Section 1020.1/Corridor Fire-Resistance Rating
IBC 1020 establishes when corridors must be fire-resistance rated based on occupancy and sprinkler protection.
Corridors serving as part of the means of egress must have fire- resistance-rated walls as specified in Table 1020.1. In Group H and I occupancies, corridors require a 1-hour rating regardless of sprinkler protection. In Group A, B, E, F, M, S, and U occupancies, corridors require a 1-hour rating without sprinklers but have no rating requirement when the building is fully sprinklered (with exceptions). In Group R occupancies, corridors require a 1-hour rating (0.5-hour if sprinklered). Corridor walls must extend from the floor to the underside of the floor or roof deck above.
Why this section exists
Corridors are the primary exit access paths that occupants use to reach exits. If a fire in an adjacent room breaches the corridor wall, the corridor fills with smoke and heat, blocking the egress path for everyone else on that floor. Fire-rated corridor walls contain the fire long enough for occupants to evacuate through the corridor. Sprinklered buildings receive reduced or eliminated corridor ratings because the sprinkler system controls the fire before it breaches the corridor walls.
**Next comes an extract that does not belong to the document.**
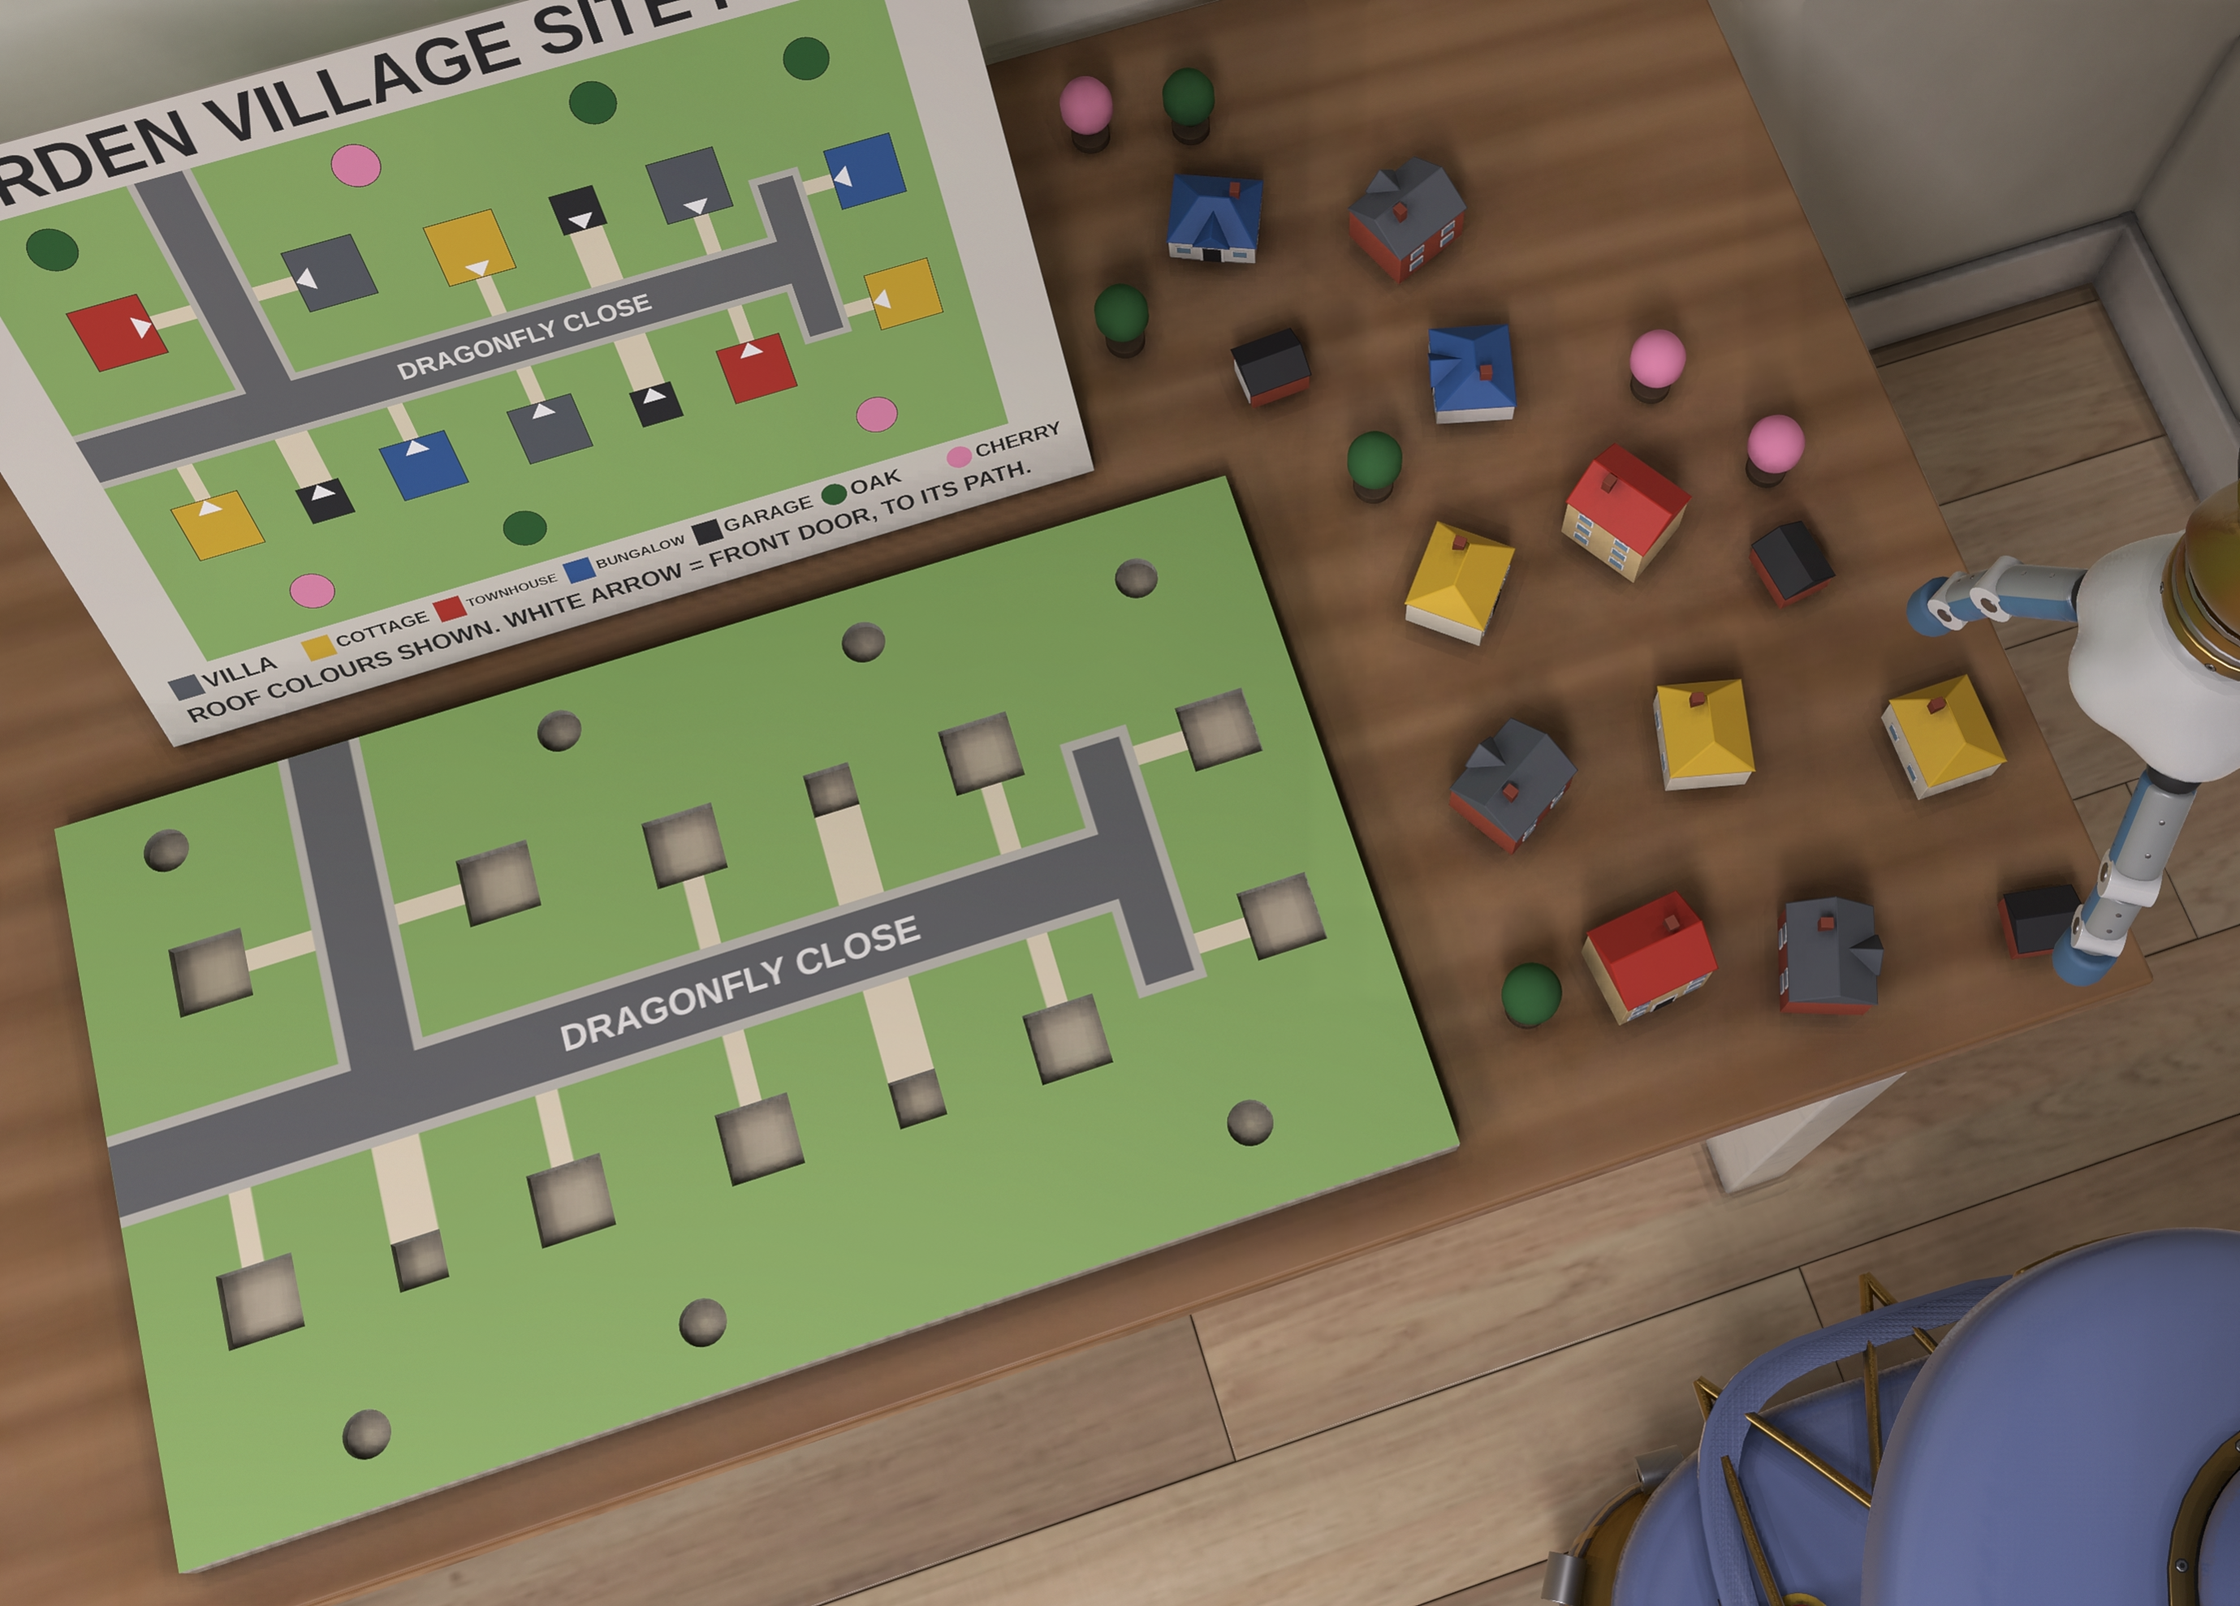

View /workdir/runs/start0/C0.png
What plan reviewers look for
Plan reviewers check the floor plan for corridor wall ratings based on Table 1020.1. They verify the occupancy group and sprinkler status to determine the required rating. They check that corridor walls extend to the structure above (not just to the ceiling grid). They verify that doors in rated corridors have the correct fire-protection rating (typically 20 minutes for 1-hour corridors).
Common violations
Related IBC requirements
Section 1005 covers egress width. Section 1006 covers the number of exits required. Section 706 covers fire barriers (higher-rated walls). Section 716 covers opening protectives (doors in rated walls). Section 1018 covers corridor width requirements.